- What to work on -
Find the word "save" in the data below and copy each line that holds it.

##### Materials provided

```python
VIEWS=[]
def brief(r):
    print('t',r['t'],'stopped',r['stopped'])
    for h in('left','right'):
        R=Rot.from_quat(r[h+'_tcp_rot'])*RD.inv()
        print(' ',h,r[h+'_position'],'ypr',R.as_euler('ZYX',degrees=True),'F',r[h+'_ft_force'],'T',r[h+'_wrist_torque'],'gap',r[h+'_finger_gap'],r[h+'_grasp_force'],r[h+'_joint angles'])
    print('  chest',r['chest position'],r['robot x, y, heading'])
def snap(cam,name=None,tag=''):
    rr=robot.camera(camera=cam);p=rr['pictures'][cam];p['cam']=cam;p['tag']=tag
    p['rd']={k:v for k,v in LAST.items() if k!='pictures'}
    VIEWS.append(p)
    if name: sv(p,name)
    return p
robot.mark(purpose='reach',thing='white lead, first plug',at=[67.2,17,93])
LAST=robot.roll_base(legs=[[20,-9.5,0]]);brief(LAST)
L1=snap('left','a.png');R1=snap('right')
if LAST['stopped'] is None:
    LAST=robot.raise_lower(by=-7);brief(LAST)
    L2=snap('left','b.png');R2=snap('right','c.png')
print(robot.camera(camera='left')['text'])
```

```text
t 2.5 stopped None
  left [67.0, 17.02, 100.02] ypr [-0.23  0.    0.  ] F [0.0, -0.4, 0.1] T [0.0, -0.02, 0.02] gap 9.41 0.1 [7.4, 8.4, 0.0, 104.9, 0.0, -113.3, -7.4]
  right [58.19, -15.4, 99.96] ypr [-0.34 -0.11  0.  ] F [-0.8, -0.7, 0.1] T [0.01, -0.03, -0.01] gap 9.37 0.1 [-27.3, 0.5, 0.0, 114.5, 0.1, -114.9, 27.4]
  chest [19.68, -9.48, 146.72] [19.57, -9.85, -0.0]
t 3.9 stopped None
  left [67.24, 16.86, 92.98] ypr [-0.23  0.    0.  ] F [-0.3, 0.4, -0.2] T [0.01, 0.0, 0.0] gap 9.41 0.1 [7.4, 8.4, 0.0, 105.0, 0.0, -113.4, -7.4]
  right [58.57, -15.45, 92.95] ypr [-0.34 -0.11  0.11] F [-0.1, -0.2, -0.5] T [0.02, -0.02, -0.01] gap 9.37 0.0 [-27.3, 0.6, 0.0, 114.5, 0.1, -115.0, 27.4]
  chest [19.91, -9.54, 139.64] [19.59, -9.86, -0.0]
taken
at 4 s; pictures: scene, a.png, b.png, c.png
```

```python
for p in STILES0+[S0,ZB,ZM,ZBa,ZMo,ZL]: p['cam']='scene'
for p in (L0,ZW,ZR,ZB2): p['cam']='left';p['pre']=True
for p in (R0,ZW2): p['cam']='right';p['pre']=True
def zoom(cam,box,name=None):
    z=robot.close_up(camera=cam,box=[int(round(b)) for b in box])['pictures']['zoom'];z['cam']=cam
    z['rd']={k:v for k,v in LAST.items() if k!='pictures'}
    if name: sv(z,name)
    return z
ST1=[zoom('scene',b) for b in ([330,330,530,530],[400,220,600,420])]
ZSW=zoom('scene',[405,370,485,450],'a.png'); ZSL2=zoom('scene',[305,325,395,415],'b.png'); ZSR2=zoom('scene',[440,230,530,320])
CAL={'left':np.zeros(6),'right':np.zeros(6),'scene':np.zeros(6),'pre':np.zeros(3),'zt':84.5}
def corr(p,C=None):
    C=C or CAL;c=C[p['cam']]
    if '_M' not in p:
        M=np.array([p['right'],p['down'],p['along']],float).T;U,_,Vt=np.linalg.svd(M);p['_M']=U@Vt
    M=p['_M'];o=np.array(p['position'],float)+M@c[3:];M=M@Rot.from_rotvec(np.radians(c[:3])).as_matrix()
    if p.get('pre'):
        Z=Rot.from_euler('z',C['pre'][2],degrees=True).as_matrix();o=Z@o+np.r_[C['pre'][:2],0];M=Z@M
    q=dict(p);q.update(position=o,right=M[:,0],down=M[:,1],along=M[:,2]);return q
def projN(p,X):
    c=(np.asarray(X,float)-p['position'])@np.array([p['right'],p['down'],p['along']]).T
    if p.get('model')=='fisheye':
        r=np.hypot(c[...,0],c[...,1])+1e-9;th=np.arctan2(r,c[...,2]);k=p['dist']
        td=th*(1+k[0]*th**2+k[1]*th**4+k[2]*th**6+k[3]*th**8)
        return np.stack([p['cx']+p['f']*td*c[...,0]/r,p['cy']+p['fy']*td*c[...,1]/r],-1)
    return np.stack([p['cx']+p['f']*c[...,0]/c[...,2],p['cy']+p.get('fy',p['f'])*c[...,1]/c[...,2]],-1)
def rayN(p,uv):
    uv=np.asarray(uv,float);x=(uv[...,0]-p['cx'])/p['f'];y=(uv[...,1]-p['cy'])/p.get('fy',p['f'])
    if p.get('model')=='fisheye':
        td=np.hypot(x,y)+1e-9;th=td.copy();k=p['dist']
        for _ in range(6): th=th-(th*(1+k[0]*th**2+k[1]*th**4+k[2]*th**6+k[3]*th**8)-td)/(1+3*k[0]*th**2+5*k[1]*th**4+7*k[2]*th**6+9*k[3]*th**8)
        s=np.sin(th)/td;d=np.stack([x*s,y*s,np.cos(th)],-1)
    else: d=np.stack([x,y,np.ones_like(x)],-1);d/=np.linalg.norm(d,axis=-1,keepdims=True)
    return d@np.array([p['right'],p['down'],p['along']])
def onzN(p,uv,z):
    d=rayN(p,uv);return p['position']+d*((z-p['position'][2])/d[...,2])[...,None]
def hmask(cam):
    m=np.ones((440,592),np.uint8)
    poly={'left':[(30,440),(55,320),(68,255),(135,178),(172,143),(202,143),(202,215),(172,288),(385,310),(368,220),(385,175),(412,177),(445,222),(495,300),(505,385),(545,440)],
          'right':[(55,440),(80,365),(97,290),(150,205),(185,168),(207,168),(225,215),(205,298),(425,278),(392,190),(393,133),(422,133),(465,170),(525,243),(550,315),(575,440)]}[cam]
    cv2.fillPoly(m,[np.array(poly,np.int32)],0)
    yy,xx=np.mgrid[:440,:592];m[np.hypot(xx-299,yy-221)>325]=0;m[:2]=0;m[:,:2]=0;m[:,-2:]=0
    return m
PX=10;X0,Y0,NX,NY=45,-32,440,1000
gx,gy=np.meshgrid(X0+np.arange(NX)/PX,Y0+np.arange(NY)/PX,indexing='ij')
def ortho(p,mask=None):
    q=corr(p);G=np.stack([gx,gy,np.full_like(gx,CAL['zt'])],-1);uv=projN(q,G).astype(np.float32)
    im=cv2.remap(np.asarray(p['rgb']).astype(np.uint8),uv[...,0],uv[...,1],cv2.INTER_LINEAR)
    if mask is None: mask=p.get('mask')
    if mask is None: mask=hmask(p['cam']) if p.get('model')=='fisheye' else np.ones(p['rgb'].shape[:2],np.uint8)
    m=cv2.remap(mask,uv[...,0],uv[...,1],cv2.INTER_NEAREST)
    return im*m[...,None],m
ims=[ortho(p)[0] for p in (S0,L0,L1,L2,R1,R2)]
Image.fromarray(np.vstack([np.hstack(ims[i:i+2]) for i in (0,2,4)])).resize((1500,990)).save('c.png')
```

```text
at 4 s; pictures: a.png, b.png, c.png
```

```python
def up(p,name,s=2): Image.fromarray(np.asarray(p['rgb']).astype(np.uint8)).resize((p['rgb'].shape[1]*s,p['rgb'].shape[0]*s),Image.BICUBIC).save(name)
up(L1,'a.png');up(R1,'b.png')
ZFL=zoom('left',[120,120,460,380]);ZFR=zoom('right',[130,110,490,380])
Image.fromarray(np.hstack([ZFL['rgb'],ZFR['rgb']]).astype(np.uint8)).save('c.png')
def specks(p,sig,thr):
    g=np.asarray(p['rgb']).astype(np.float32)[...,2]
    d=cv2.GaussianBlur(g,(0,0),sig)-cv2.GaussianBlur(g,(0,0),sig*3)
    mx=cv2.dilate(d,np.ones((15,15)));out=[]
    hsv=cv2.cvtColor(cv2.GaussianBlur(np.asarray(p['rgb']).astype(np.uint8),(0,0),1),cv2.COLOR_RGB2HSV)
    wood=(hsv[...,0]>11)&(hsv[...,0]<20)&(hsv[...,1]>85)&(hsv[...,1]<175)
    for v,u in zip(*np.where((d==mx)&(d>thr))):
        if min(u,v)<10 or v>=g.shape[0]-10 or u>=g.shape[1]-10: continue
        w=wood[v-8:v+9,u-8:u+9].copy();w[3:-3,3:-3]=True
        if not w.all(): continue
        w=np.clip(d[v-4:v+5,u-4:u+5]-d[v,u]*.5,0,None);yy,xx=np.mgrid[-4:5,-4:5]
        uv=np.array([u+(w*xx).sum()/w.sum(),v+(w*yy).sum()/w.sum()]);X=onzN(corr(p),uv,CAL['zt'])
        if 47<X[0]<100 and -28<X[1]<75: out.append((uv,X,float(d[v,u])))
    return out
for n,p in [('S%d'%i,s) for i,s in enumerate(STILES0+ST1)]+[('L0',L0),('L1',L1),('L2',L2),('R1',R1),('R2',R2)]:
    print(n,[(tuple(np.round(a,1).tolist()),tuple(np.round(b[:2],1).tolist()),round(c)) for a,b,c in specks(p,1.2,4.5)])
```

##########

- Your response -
Image.fromarray(np.vstack([np.hstack(ims[i:i+2]) for i in (0,2,4)])).resize((1500,990)).save('c.png')
def up(p,name,s=2): Image.fromarray(np.asarray(p['rgb']).astype(np.uint8)).resize((p['rgb'].shape[1]*s,p['rgb'].shape[0]*s),Image.BICUBIC).save(name)
Image.fromarray(np.hstack([ZFL['rgb'],ZFR['rgb']]).astype(np.uint8)).save('c.png')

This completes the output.